CSS Research Forum

Event Type: 
Cailin Buchanan and Dwarak Ravikumar
Friday, January 25, 2019 - 2:00pm to 3:30pm
Room 1040 Dana Building
Event Sponsor: 
Center for Sustainable Systems

Please join us for our first CSS Research Forum of Winter 2019.

Whether you are brand new to CSS or a veteran, you are strongly encouraged to come join us and hear about the work other researchers are doing.

We will serve a selection of PIES.

When: Friday, January 25, 2019 - 2:00 to 3:30 PM.
Where:  1040 Dana Building

We'll hear presentations from:

Cailin Buchanan - PhD Chemical Engineering student

Title:  Improving the kinetics of the Ce3+/Ce4+ redox reaction for application in redox flow batteries

Abstract:  A major challenge for intermittent renewable energy sources, such as wind and solar, is economical energy storage. Redox flow batteries are a promising method of energy storage due to the high current and power densities achievable, ability to decouple power and energy by external storage of electrolytes, and long life times. One of the challenges in flow batteries is their cost per amount of stored energy, which can be reduced by increasing the current densities achievable while maintaining energy efficiency. The Ce3+/Ce4+ redox couple is a powerful electrochemical reaction useful to many fields, including organic synthesis, waste remediation, and energy storage. The high positive potential of the redox couple (~1.74 V vs SHE in perchloric acid) makes it especially promising for application as the positive electrode in redox flow battery (RFB) systems. Despite the applicability of the Ce3+/Ce4+ redox couple in a variety of fields, the charge transfer mechanism is not well studied, which impedes advances that could be made for the Ce3+/Ce4+ reaction, such as electrocatalyst optimization. This talk will discuss Cailin’s doctoral work to determine the mechanism of the Ce3+/Ce4+ redox reaction in order to improve the kinetics for application in RFB systems.

Bio: Cailin is a PhD Candidate in the Department of Chemical Engineering at U of M. She works in the Singh lab, which utilizes electrocatalysis techniques to address environmental topics, such as energy storage, waste water remediation, and sustainable fuels. Before beginning her doctoral work, Cailin completed a dual masters in Chemical Engineering and Sustainable Systems from the School for Environment and Sustainability. She conducted research in the Center for Sustainable Systems, using Life Cycle Analysis to investigate the effects of lightweighting shipping containers on the emissions and energy consumption of the global freight transportation system.

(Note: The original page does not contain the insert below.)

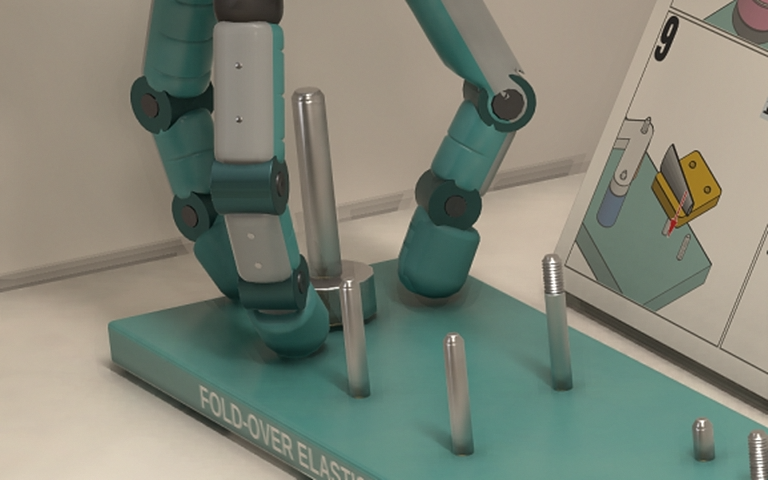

Dwarak Ravikumar - Post Doctoral Fellow

Title:  An anticipatory LCA approach to prioritize research and direct technology development towards environmentally favorable pathways

Abstract:  It is now common practice in environmental life cycle assessment (LCA) to conduct sensitivity analyses to identify critical parameters and prioritize further research. Typical approaches include variation of input parameters one at a time to determine the corresponding variation in characterized midpoints or normalized and weighted end points. Generally, those input parameters that cause the greatest variations in output criteria are accepted as the most important subjects of further investigation. However, in comparative LCA of emerging technologies, the typical approach to sensitivity analysis may misdirect research and development (R&D) toward addressing uncertainties that are inconsequential or counterproductive. This paper presents a novel method of sensitivity analysis for a decision-driven, anticipatory LCA of three emerging photovoltaic (PV) technologies: amorphous-Si (a-Si), CdTe and ribbon-Si. Although traditional approaches identify metal depletion as critical, a hypothetical reduction of uncertainty in metal depletion fails to improve confidence in the environmental comparison. By contrast, the novel approach directs attention toward marine eutrophication, where uncertainty reduction significantly improves decision confidence in the choice between a-Si and CdTe. The implication is that the novel method will result in better recommendations on the choice of the environmentally preferable emerging technology alternative for commercialization.


Bio: Dwarak Ravikumar is a post-doctoral Research Fellow at the Center for Sustainable Systems (CSS). He is currently investigating the environmental trade-offs for a circular economy for carbon emissions and evaluating if it is environmentally worthwhile to utilize the captured carbon to manufacture products in the chemical and construction sectors. Dwarak’s research interests include developing environmentally improved technologies to recycle photovoltaic systems, advancing life cycle assessment methods to evaluate emerging technologies, and improving the sustainability of renewable energy systems.

Dwarak has completed his Master’s and PhD in Civil, Environmental and Sustainable Engineering from Arizona State University (ASU).